Por Facundo Iglesia para La tinta
Todos conocemos y comentamos la existencia del cable kilométrico que atraviesa gran parte del territorio estadounidense, de la línea de fibra óptica que transmite directamente desde los lúgubres subsuelos de Washington D.C. y Langley a los luminosos estudios de Hollywood en Los Ángeles. Aunque la conexión sea por momentos opaca, clandestina y no siempre lineal -como es de suponer que lo sea el hilo que se tensa entre la trastienda de la realpolitik de un imperio y una factoría de fantasías-, no hace falta vestirse de conspiranoico para verla con claridad. Podemos alimentar la sospecha viendo Rocky IV (1985), filme en que el héroe epónimo boxea contra Iván Drago, encarnación de todos los males que suponía la Unión Soviética hacia el final de la Guerra Fría, o mirando El rostro del Führer (1943), un corto animado en el que el Pato Donald se enfrenta al mismísimo Adolf Hitler, en medio de la Segunda Guerra Mundial. O, ya que estamos, podemos leer más sobre la alianza entre ideología dominante e industria cultural en Para leer al Pato Donald.
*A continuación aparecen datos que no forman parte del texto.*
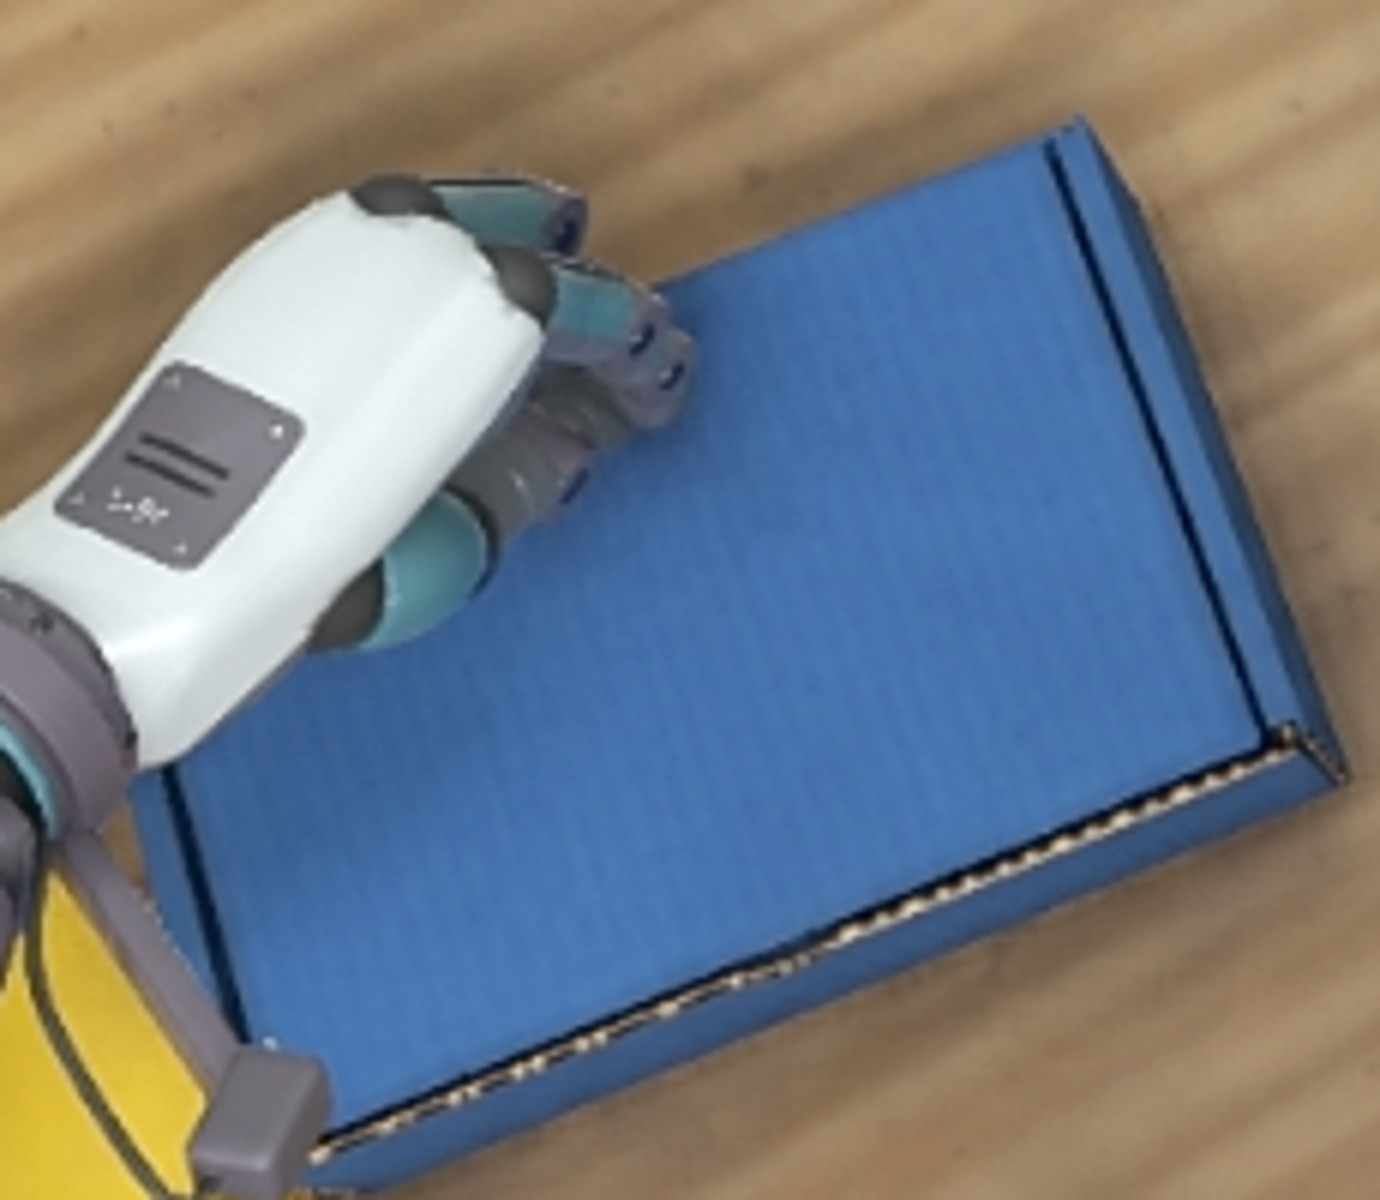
¿Y ahora? ¿A quién le pegarían Rocky o Donald? “Nuestros enemigos no tienen bandera ni uniforme”, dice M (Judi Dench), la líder del servicio secreto británico ficticia en las películas de James Bond. La muy real doctrina estadounidense de inseguridad nacional le da la razón: las “nuevas amenazas” las constituyen el narcotráfico y el terrorismo. Las guerras son preventivas. La información –la buena y la otra- es crucial y abundante, ya que, desde la invención de los teléfonos inteligentes, todos tenemos un pequeño James Bond en nuestro bolsillo: las conversaciones se graban masivamente y con las redes sociales ponemos millones de horas/ hombre de trabajo gratuitamente a disposición de la CIA.
Como John le Carré puso en boca de su personaje el superespía Bill Haydon, los servicios de inteligencia de un país son “la única expresión real del subconsciente de una nación”. Entonces, las películas y series de espías vendrían a ser los sueños febriles producidos en el teatro psíquico de un país. Además, si como dice el crítico cinematográfico Roger Ebert, una película es tan buena como su villano, el antagonista de un filme de espías sería el punto justo donde hay que punzar para interpretar esas representaciones deformadas de los valores y miedos que atraviesan los intereses particulares de un estado.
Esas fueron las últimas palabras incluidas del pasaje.